The origin of the word bigot and bigoterie (bigotry) in English dates back to at least 1598, via Middle French, and started with the sense of "religious hypocrite". This meaning still survives in Italian (bigotto) and French (bigot). The exact origin of the word is unknown, but it may have come from the German bei Gott, or the English by God.[3] It is also possible that the word bigot may come from the old French word wisigoth, the "w" becoming "b" like many words formed in old French. The Visigoths were seen as a "puritan" people. [4]

William Camden wrote that the Normans were first called bigots, when their Duke Rollo, who when receiving Gisla, daughter of King Charles, in marriage, and with her the investiture of the dukedom, refused to kiss the king's foot in token of subjection – unless the king would hold it out for that specific purpose. When being urged to do it by those present, Rollo answered hastily "No, by God", whereupon the King, turning about, called him bigot, which then passed from him to his people.[5] This is quite probably fictional, as Gisla is unknown in Frankish sources. It is true, however, that the French used the term bigot to abuse the Normans.[6]

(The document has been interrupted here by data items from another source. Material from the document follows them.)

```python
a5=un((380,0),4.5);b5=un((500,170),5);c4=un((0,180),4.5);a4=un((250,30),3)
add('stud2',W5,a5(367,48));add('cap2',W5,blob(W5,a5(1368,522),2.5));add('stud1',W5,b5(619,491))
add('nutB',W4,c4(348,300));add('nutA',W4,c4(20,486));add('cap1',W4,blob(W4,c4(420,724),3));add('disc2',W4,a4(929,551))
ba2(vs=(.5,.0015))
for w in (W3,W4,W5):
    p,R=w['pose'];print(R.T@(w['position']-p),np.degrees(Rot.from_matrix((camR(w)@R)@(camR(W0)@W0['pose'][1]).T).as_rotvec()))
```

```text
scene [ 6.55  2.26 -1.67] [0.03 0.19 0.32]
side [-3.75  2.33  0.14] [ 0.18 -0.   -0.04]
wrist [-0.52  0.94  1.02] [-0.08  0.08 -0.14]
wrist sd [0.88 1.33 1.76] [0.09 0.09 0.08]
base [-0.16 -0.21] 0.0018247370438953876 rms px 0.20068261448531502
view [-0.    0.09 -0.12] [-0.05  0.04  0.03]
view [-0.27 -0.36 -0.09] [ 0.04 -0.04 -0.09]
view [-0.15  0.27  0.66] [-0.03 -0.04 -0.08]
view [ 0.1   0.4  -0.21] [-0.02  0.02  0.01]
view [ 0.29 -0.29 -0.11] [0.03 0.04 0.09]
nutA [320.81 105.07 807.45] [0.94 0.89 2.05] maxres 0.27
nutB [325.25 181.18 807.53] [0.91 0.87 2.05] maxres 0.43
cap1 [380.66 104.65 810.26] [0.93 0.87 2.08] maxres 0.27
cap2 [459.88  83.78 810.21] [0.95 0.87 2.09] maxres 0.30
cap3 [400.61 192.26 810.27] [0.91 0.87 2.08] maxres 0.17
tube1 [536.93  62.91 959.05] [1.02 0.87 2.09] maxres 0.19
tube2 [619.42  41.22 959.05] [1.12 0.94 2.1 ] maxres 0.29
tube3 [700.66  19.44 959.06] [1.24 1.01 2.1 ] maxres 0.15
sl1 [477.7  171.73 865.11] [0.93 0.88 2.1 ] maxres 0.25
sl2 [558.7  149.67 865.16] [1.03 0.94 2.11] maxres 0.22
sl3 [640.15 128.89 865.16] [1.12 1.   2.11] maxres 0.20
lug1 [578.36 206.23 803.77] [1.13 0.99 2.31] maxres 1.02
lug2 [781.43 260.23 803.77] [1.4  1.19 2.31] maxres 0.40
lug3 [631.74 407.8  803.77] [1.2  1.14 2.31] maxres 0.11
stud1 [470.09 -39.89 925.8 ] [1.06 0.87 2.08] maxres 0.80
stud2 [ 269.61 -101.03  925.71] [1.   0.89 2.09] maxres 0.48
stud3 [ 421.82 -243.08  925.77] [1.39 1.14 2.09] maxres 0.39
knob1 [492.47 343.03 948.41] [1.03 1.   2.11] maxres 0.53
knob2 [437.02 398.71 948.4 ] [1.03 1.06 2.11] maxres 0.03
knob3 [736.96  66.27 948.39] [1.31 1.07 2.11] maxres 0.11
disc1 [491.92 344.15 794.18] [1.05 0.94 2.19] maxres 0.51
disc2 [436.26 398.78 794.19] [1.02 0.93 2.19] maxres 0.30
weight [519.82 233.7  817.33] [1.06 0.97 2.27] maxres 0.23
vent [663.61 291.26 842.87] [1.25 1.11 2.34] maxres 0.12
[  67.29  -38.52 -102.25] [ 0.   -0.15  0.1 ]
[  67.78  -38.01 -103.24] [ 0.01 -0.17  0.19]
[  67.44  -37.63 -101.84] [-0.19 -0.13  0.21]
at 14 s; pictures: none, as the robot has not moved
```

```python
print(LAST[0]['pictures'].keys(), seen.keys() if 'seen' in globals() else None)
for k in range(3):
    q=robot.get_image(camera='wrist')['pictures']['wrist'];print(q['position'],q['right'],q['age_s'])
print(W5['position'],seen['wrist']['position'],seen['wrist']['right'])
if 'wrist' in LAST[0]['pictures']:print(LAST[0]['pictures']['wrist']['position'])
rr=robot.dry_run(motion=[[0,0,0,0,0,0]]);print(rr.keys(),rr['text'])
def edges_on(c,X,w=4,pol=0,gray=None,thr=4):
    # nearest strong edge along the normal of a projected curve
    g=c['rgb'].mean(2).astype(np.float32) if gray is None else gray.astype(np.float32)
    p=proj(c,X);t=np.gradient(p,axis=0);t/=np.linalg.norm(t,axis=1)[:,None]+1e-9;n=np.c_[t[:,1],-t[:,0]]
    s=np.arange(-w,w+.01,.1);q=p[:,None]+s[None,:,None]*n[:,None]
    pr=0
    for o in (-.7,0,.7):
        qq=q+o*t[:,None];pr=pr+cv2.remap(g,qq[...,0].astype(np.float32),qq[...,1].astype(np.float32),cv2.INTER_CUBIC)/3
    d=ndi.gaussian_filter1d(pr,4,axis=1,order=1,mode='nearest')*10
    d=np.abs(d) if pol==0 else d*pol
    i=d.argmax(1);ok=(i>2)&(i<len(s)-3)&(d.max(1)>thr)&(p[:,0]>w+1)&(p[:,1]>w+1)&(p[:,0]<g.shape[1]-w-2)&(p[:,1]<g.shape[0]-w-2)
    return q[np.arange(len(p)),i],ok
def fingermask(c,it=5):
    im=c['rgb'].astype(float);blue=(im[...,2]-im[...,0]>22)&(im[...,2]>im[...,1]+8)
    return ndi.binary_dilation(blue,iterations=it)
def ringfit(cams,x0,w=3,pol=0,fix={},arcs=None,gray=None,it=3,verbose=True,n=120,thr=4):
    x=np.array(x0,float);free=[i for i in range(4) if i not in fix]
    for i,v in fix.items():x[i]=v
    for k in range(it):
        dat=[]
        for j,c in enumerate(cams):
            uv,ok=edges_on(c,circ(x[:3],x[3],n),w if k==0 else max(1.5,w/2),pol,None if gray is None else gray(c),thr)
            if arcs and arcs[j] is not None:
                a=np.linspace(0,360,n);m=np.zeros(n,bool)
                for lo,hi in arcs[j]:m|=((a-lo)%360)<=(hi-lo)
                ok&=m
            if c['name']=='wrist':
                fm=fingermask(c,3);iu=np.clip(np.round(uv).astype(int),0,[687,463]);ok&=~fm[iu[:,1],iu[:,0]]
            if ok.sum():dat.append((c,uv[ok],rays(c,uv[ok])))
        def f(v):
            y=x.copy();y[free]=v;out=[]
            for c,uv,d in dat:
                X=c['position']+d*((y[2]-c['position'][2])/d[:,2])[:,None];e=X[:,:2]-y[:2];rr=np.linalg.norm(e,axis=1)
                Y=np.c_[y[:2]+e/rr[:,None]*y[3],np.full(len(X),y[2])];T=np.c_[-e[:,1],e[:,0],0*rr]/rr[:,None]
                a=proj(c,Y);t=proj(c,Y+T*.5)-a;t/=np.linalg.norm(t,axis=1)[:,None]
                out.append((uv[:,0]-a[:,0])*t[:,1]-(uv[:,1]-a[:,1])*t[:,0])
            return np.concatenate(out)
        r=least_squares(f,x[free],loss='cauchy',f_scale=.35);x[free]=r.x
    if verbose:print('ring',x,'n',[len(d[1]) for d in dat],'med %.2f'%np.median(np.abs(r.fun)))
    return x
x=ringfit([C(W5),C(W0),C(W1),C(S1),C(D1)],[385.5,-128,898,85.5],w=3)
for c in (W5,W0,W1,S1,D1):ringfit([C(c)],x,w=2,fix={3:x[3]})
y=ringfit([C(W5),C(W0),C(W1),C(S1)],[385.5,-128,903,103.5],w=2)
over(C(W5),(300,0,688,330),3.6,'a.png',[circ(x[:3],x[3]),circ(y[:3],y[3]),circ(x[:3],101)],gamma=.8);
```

The twelfth-century Norman author Wace claimed that bigot was an insult which the French used against the Normans, but it is unclear whether or not this is how it entered the English language.[7]

The French used to call the English les goddams after their favorite curse; Clément Janequin's "La Guerre,"[8] which is about the Battle of Marignano, similarly uses the Swiss German curse "bigot" (i.e. "by god!") in a context about the Protestant Swiss.

According to Henry Bradley, the meaning of bigot in the Old French was "detested foreigner," "heretic," and it is supposed that the word was a corruption of Visigot. To the Catholic Franks, the Arian Visigoths of Southern France and Spain were the objects of bitter hatred, both on religious and worldly grounds.[9]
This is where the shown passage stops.